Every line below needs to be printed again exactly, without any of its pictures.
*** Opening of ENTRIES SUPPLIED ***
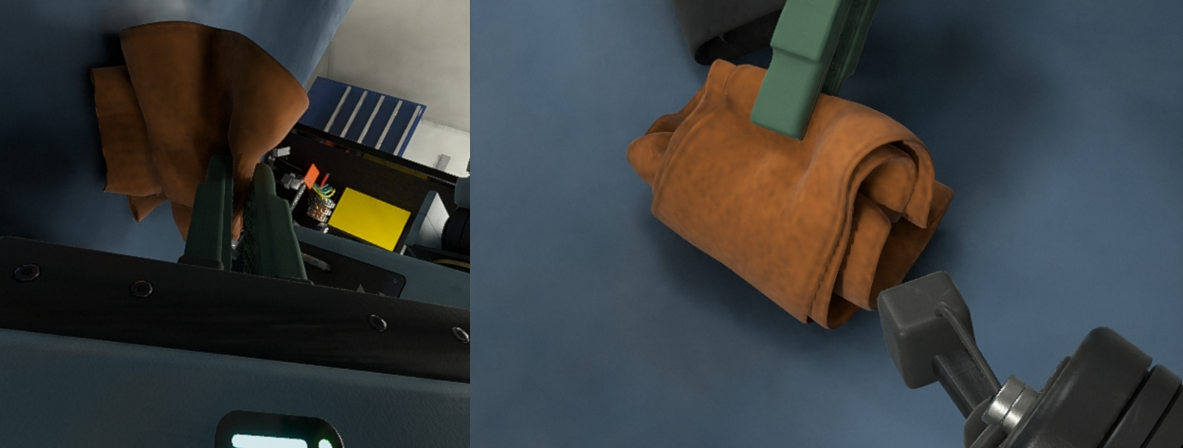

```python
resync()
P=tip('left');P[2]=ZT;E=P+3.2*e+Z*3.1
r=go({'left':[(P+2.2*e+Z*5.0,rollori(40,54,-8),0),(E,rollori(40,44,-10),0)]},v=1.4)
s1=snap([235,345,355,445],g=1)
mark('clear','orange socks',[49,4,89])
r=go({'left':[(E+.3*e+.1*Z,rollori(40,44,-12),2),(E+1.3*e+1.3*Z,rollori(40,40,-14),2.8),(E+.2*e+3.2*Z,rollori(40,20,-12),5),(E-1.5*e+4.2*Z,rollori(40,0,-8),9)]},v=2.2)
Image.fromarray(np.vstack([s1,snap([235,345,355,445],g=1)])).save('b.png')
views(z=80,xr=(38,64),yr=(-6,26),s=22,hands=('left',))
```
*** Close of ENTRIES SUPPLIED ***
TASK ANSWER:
```python
resync()
P=tip('left');P[2]=ZT;E=P+3.2*e+Z*3.1
r=go({'left':[(P+2.2*e+Z*5.0,rollori(40,54,-8),0),(E,rollori(40,44,-10),0)]},v=1.4)
s1=snap([235,345,355,445],g=1)
mark('clear','orange socks',[49,4,89])
r=go({'left':[(E+.3*e+.1*Z,rollori(40,44,-12),2),(E+1.3*e+1.3*Z,rollori(40,40,-14),2.8),(E+.2*e+3.2*Z,rollori(40,20,-12),5),(E-1.5*e+4.2*Z,rollori(40,0,-8),9)]},v=2.2)
Image.fromarray(np.vstack([s1,snap([235,345,355,445],g=1)])).save('b.png')
views(z=80,xr=(38,64),yr=(-6,26),s=22,hands=('left',))
```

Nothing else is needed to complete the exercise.